So in my Linear Algebra course I was shown that we cannot directly use row reduction to invert a matrix over a commutative ring in general because the algorithm requires elements to be invertible (which is not always the case in a ring). Inverting a matrix with the formula $A^{-1} = det(A)^{-1}C^T$ is guaranteed to work in every case.
However, it was also shown that in some rings we might still use row reduction in a way. For example, we can treat any matrix over $\mathbb{Z}$ as a matrix over $\mathbb{R}$ and invert it with row reduction – if the computed inverse only has elements in $\mathbb{Z}$, the matrix is invertible.
Knowing that I tried inverting matrices over $\mathbb{Z}/n\mathbb{Z}$ in a similar way. We can compute the inverse of $\begin{pmatrix}1 & 2 \\ 3 & 5\end{pmatrix}$ in $\mathbb{Z}/12\mathbb{Z}$ using the determinant and get $\begin{pmatrix}7 & 2 \\ 3 & 11\end{pmatrix}$. Inverting the same matrix over $\mathbb{R}$ yields $\begin{pmatrix}-5 & 2 \\ 3 & -1\end{pmatrix}$, which is the equivalent matrix modulo $12$, so this seems to work. In another case (matrix in $\mathbb{F}_7$), I was initially disheartened by seeing terms like $\frac{3}{2}$ in the inverse, but then my tutor reminded me that $\frac{3}{2}$ is really just $3\cdot2^{-1}$ which in $\mathbb{F}_7$ is equal to $3\cdot 4 = 12 = 5$.
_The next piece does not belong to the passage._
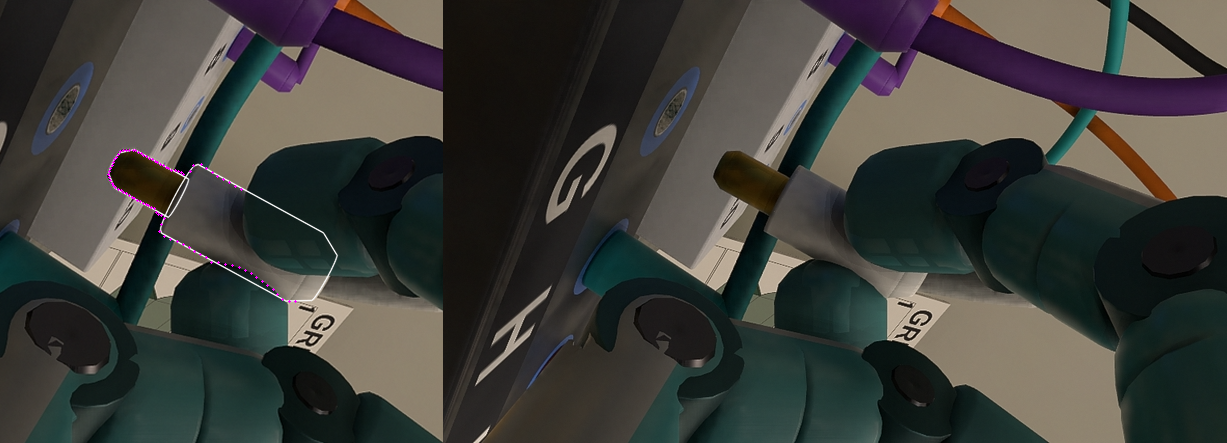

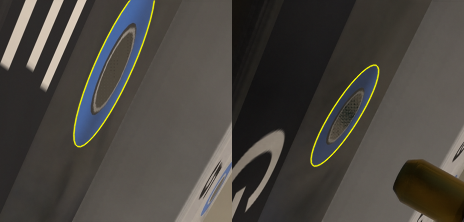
My question is whether this is guaranteed to work in general. That is, will inverting a matrix in $\mathbb{R}$ and then taking inverses and modulos appropriately be successful exactly if the matrix is invertible in $\mathbb{Z}/n\mathbb{Z}$? It is clear that this is the case if $n$ is prime, because then $\mathbb{Z}/n\mathbb{Z}$ is a field, but what about the other cases? Is it possible that there is such a matrix that is invertible but whose inverse cannot be found by this method? Or conversely, that if such an "inverse" were to be found, it would not actually be an inverse of the matrix?
(As a related question: Are there rings over which matrices can only be inverted by using the determinant? Matrices over polynomials maybe? At least I haven't seen a technique for inverting these matrices with row reduction. But OTOH, I guess most of those matrices are probably not invertible anyway, since it would require the determinant to be of degree $0$).
Best Answer
Inverting the matrix $A$ over the rationals $\mathbb Q$ will fail only if the matrix has determinant $0$ (over $\mathbb Q$). But in that case it also has determinant $0$ mod $n$ for any $n$, so it is not invertible over $\mathbb Z/n\mathbb Z$.
If you do find an inverse $B$ over $\mathbb Q$, and the denominator of some element of $B$ is divisible by some prime $p$ that also divides $n$, then the determinant of $A$ is divisible by $p$, which means $\det(A)$ is not a unit in $\mathbb Z/n\mathbb Z$, and again $A$ is not invertible over $\mathbb Z/n\mathbb Z$.
On the other hand, if all denominators of elements of $B$ are coprime to $n$, then $B$ corresponds to a matrix over $\mathbb Z/n\mathbb Z$ which is an inverse to $A$ there. Namely, if $d$ is the lcm of the denominators, $dB$ is a matrix of integers with $d A B = d I$ (over the integers), and thus $d A B = d I$ over $\mathbb Z/n\mathbb Z$ as well (using the homomorphism of rings $\mathbb Z \to \mathbb Z/n\mathbb Z$).
EDIT: The "standard" row reduction over $\mathbb Z/n \mathbb Z$ doesn't always work: consider the matrix $$ \pmatrix{2 & 3\cr 3 & 5\cr}\ \text{over}\ \mathbb Z/6\mathbb Z$$ This matrix has determinant $1$ and thus is invertible. However, you're stuck right away trying to row reduce, because neither $2$ nor $3$ is invertible mod $6$. What you can do, though, is first add the second row to the first, making the top left matrix element invertible, and proceed from there.
Note that at any stage in the row reduction process, the entries in the next column that don't have leading $1$'s must have gcd coprime to $n$, otherwise the determinant would not be coprime to $n$. By Bezout's identity that gcd is some linear combination of these entries over the integers. Thus by some elementary row operations we can get a pivot entry that is coprime to $n$.